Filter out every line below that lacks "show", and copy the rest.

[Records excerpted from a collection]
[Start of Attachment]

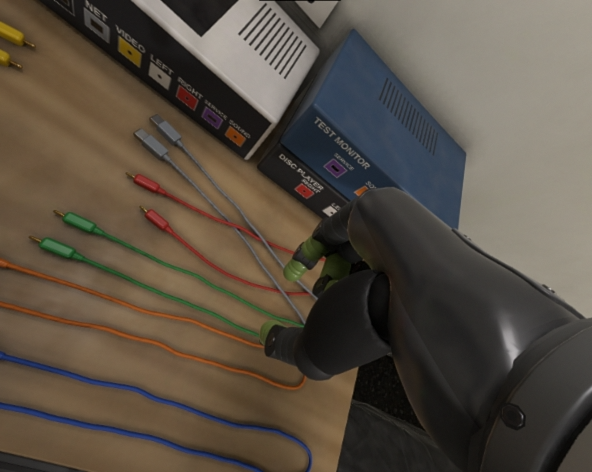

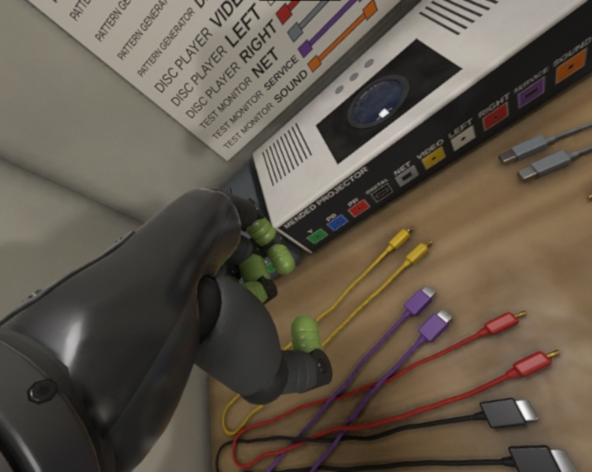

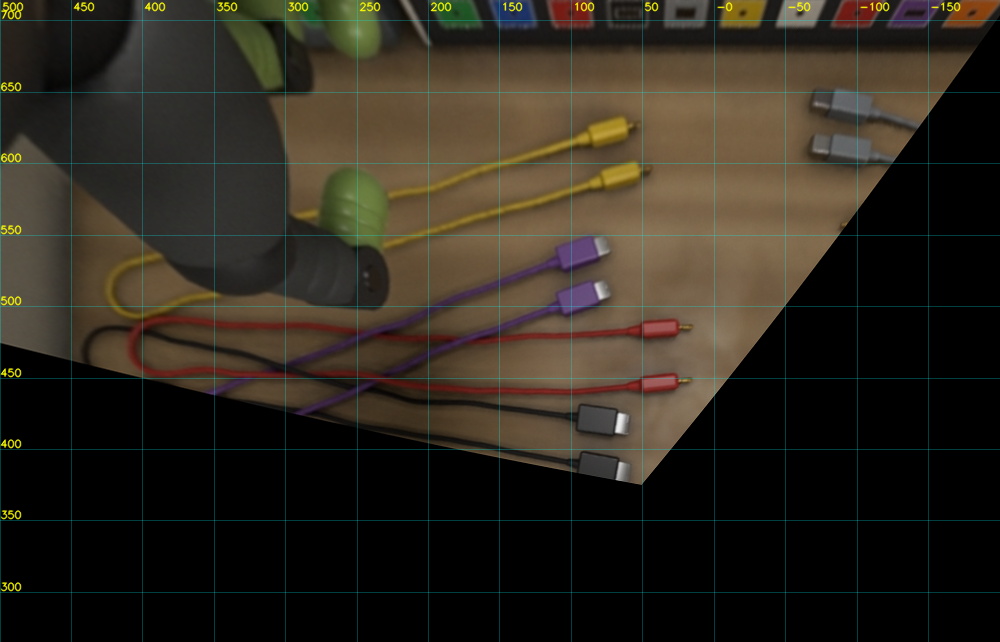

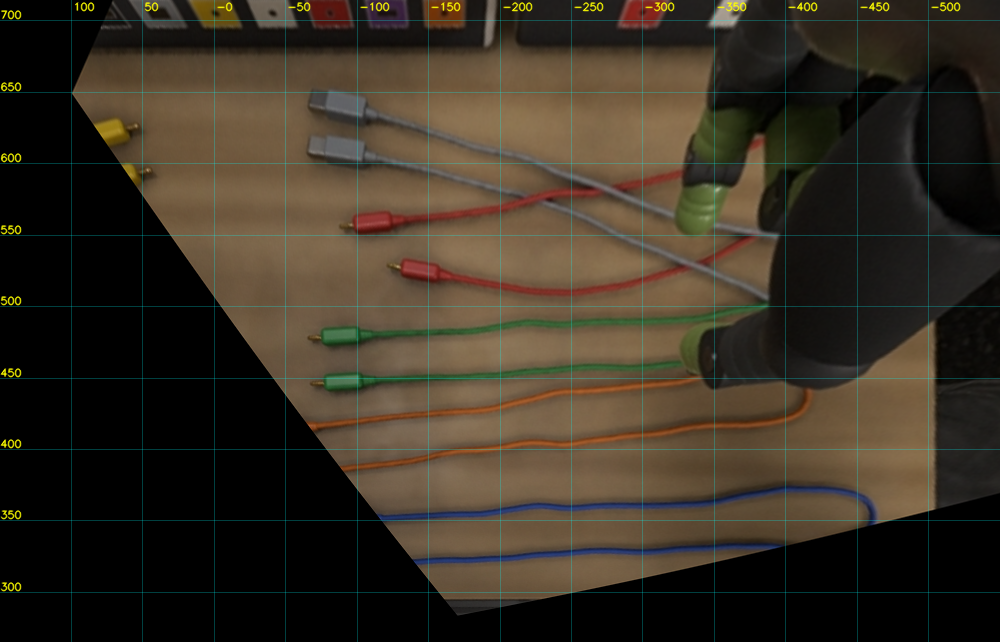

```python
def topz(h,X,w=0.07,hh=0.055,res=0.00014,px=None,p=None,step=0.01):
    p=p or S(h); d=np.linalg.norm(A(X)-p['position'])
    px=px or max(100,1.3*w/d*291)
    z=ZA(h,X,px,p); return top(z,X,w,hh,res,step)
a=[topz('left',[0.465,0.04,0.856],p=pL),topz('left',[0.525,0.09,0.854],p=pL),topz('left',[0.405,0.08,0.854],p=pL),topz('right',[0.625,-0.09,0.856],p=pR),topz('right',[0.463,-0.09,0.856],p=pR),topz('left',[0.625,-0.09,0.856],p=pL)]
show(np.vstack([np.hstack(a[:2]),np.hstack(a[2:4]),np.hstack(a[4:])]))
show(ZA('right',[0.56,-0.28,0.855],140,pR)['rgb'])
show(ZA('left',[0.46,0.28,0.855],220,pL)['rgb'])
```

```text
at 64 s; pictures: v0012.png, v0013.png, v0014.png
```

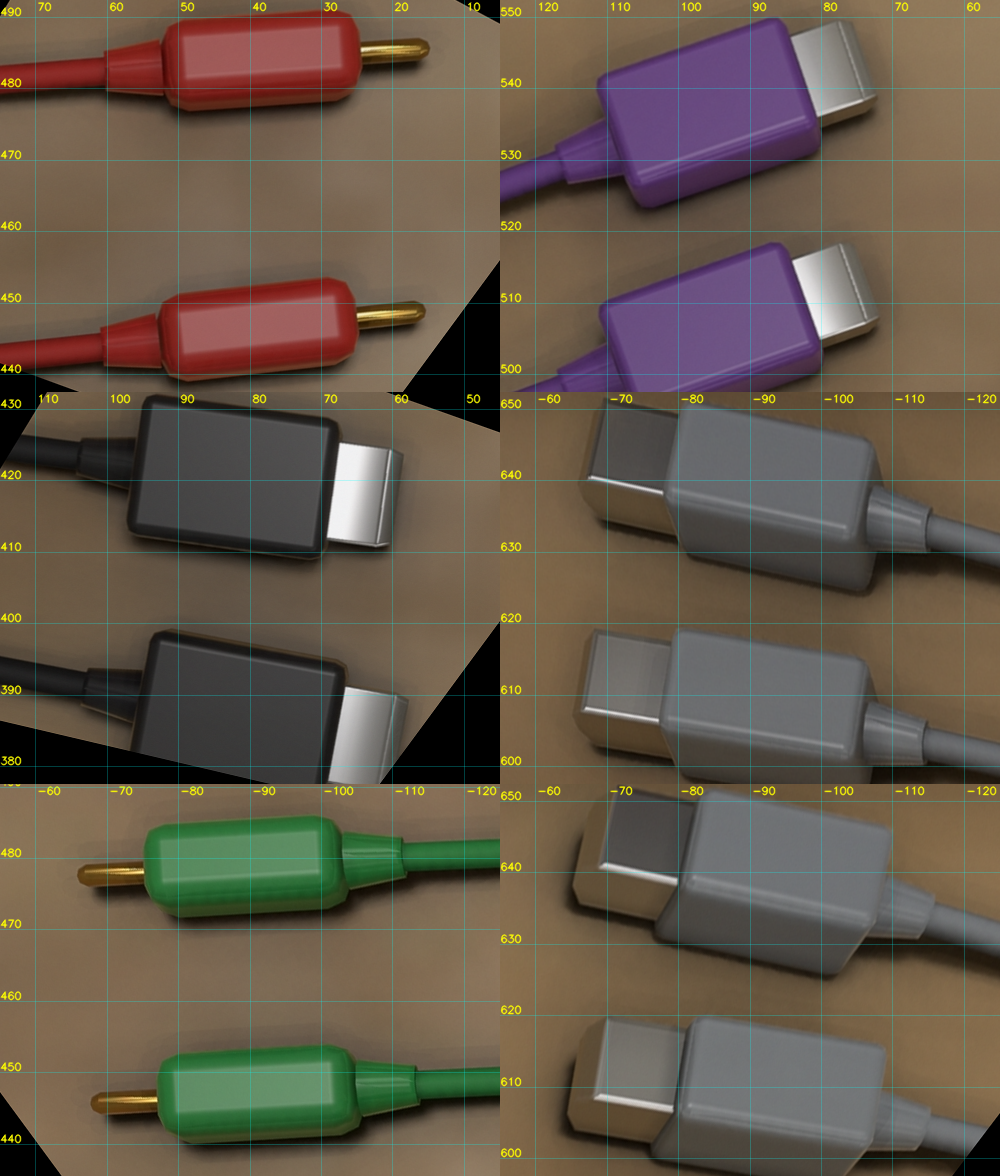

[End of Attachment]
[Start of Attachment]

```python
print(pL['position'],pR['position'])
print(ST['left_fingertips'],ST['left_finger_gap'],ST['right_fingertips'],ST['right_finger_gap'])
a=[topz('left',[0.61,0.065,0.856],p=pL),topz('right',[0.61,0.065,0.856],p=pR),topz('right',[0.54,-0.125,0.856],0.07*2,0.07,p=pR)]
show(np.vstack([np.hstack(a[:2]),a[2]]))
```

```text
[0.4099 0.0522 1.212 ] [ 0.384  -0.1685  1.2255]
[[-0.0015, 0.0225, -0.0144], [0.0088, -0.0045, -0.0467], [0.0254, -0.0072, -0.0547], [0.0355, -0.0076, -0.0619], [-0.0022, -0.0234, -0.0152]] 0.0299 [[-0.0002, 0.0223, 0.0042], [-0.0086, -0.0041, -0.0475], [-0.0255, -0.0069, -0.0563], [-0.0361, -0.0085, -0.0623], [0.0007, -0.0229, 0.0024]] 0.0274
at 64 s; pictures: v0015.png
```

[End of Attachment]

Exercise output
show(np.vstack([np.hstack(a[:2]),np.hstack(a[2:4]),np.hstack(a[4:])]))
show(ZA('right',[0.56,-0.28,0.855],140,pR)['rgb'])
show(ZA('left',[0.46,0.28,0.855],220,pL)['rgb'])
show(np.vstack([np.hstack(a[:2]),a[2]]))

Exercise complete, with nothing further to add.